Deciding What You Need
Now that we’ve discussed the different options for boat insurance, here are four steps you can take to choose the best one for you.
- First, you will need to choose a limit for your bodily injury, property damage, and physical damage coverage. Choosing a lower limit will bring your monthly premium down, but if you go too low, you may have to pay out-of-pocket for damages. Choose a limit somewhere in the middle. You want enough coverage to avoid being sued, but you do not want to purchase so much coverage that you end up paying for something you’ll never use.
- Next, you’ll need to decide on whether or not to purchase comprehensive coverage. If you have a loan on your boat, or own a newer model, comprehensive coverage is a good idea. If you own an older, paid-off boat, you may not need the additional coverage.
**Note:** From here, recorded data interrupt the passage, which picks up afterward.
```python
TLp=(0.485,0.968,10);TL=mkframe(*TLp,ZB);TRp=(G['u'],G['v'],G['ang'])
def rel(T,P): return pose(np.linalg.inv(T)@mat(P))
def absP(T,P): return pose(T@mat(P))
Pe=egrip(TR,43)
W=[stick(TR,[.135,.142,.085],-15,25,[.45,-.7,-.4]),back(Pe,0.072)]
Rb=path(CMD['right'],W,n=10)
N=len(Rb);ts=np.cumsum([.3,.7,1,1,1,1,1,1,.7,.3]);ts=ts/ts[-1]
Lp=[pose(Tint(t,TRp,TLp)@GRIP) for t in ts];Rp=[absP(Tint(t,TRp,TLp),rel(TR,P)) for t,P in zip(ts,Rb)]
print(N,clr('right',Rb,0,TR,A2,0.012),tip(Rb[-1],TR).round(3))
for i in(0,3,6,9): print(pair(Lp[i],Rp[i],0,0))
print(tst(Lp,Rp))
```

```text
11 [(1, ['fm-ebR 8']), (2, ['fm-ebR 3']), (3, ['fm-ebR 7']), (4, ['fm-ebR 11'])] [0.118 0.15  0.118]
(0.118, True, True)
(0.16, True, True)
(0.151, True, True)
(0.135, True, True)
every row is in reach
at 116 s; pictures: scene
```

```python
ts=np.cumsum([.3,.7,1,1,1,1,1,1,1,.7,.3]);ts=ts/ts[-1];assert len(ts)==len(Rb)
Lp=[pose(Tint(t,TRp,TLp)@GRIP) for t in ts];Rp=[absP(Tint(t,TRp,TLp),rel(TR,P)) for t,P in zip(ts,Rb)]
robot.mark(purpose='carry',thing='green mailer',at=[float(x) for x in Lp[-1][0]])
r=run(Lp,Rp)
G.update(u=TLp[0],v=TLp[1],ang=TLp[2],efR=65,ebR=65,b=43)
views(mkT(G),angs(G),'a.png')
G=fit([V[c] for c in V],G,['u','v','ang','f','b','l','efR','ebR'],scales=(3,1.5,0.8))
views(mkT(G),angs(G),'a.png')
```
Keep in mind that you cannot have certain policy add-ons without comprehensive coverage.
- From there you will need to pick your policy add-ons. Choose the add-ons that will benefit you the most. For example, if you primarily use the boat for fishing in a small lake, you may not need on-water towing service. But if you frequently travel far out into the water, you’ll be glad to have the policy one day.
- Finally, decide on a payout method. Keep in mind that choosing full replacement cost will have the highest premium, but will pay the most in an accident. Actual cost will have the lowest premium, but pay the lowest in the accident. Generally, if you cannot afford to repair or replace your boat, purchasing replacement cost is a good idea. Otherwise, choose actual cash value or agreed value.
Boat insurance may seem like an unnecessary expense, especially if you’ve never had a problem with your boat before. But much like auto insurance, you never appreciate it until you actually need it. And when you’re stuck out on a sandbar one day, you’ll be glad you have it.
Do you have boat insurance? What components and add-ons of your policy have proved to be most valuable?